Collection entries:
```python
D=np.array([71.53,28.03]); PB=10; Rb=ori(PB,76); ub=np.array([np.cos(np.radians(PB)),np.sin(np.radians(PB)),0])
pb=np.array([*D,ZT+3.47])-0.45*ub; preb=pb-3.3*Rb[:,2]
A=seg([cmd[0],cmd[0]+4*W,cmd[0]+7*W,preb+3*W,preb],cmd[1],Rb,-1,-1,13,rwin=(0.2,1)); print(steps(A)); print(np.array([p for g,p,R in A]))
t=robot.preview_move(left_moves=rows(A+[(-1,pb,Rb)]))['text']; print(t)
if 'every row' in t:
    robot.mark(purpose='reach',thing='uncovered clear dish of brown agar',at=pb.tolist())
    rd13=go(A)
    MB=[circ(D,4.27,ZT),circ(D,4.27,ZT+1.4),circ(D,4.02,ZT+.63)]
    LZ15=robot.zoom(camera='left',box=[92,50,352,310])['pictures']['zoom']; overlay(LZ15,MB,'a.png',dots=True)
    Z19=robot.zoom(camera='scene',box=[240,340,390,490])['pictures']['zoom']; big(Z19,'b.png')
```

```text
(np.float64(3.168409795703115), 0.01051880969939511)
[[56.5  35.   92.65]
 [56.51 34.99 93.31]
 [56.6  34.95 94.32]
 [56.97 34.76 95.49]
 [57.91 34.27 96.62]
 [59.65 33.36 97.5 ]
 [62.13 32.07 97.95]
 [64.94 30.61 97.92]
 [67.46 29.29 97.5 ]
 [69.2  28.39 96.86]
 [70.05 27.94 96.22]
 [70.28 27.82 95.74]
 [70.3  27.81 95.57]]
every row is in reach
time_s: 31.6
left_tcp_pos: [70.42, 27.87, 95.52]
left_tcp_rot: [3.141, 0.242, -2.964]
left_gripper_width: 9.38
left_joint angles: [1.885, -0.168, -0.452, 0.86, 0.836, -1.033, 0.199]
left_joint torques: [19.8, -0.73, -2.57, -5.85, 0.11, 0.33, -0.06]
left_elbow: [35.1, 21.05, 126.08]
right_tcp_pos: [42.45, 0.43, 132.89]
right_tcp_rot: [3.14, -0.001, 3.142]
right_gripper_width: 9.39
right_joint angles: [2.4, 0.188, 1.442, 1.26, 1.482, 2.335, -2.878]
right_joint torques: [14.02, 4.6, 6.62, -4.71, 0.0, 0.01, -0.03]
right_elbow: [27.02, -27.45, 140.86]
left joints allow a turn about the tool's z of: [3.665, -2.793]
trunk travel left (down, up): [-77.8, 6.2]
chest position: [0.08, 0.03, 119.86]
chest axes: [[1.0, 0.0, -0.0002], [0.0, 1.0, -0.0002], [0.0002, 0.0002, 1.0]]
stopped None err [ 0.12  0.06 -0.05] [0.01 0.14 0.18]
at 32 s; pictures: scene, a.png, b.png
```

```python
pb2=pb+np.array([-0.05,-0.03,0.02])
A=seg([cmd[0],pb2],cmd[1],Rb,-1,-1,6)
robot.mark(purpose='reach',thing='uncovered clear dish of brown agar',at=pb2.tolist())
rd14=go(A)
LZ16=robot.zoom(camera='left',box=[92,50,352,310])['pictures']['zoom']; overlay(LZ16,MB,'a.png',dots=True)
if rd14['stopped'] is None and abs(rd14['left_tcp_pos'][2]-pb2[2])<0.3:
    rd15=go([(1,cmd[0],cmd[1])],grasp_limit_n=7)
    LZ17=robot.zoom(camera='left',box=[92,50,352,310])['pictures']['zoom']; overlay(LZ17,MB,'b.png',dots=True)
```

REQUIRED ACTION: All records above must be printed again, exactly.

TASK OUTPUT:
```python
D=np.array([71.53,28.03]); PB=10; Rb=ori(PB,76); ub=np.array([np.cos(np.radians(PB)),np.sin(np.radians(PB)),0])
pb=np.array([*D,ZT+3.47])-0.45*ub; preb=pb-3.3*Rb[:,2]
A=seg([cmd[0],cmd[0]+4*W,cmd[0]+7*W,preb+3*W,preb],cmd[1],Rb,-1,-1,13,rwin=(0.2,1)); print(steps(A)); print(np.array([p for g,p,R in A]))
t=robot.preview_move(left_moves=rows(A+[(-1,pb,Rb)]))['text']; print(t)
if 'every row' in t:
    robot.mark(purpose='reach',thing='uncovered clear dish of brown agar',at=pb.tolist())
    rd13=go(A)
    MB=[circ(D,4.27,ZT),circ(D,4.27,ZT+1.4),circ(D,4.02,ZT+.63)]
    LZ15=robot.zoom(camera='left',box=[92,50,352,310])['pictures']['zoom']; overlay(LZ15,MB,'a.png',dots=True)
    Z19=robot.zoom(camera='scene',box=[240,340,390,490])['pictures']['zoom']; big(Z19,'b.png')
```

```text
(np.float64(3.168409795703115), 0.01051880969939511)
[[56.5  35.   92.65]
 [56.51 34.99 93.31]
 [56.6  34.95 94.32]
 [56.97 34.76 95.49]
 [57.91 34.27 96.62]
 [59.65 33.36 97.5 ]
 [62.13 32.07 97.95]
 [64.94 30.61 97.92]
 [67.46 29.29 97.5 ]
 [69.2  28.39 96.86]
 [70.05 27.94 96.22]
 [70.28 27.82 95.74]
 [70.3  27.81 95.57]]
every row is in reach
time_s: 31.6
left_tcp_pos: [70.42, 27.87, 95.52]
left_tcp_rot: [3.141, 0.242, -2.964]
left_gripper_width: 9.38
left_joint angles: [1.885, -0.168, -0.452, 0.86, 0.836, -1.033, 0.199]
left_joint torques: [19.8, -0.73, -2.57, -5.85, 0.11, 0.33, -0.06]
left_elbow: [35.1, 21.05, 126.08]
right_tcp_pos: [42.45, 0.43, 132.89]
right_tcp_rot: [3.14, -0.001, 3.142]
right_gripper_width: 9.39
right_joint angles: [2.4, 0.188, 1.442, 1.26, 1.482, 2.335, -2.878]
right_joint torques: [14.02, 4.6, 6.62, -4.71, 0.0, 0.01, -0.03]
right_elbow: [27.02, -27.45, 140.86]
left joints allow a turn about the tool's z of: [3.665, -2.793]
trunk travel left (down, up): [-77.8, 6.2]
chest position: [0.08, 0.03, 119.86]
chest axes: [[1.0, 0.0, -0.0002], [0.0, 1.0, -0.0002], [0.0002, 0.0002, 1.0]]
stopped None err [ 0.12  0.06 -0.05] [0.01 0.14 0.18]
at 32 s; pictures: scene, a.png, b.png
```

```python
pb2=pb+np.array([-0.05,-0.03,0.02])
A=seg([cmd[0],pb2],cmd[1],Rb,-1,-1,6)
robot.mark(purpose='reach',thing='uncovered clear dish of brown agar',at=pb2.tolist())
rd14=go(A)
LZ16=robot.zoom(camera='left',box=[92,50,352,310])['pictures']['zoom']; overlay(LZ16,MB,'a.png',dots=True)
if rd14['stopped'] is None and abs(rd14['left_tcp_pos'][2]-pb2[2])<0.3:
    rd15=go([(1,cmd[0],cmd[1])],grasp_limit_n=7)
    LZ17=robot.zoom(camera='left',box=[92,50,352,310])['pictures']['zoom']; overlay(LZ17,MB,'b.png',dots=True)
```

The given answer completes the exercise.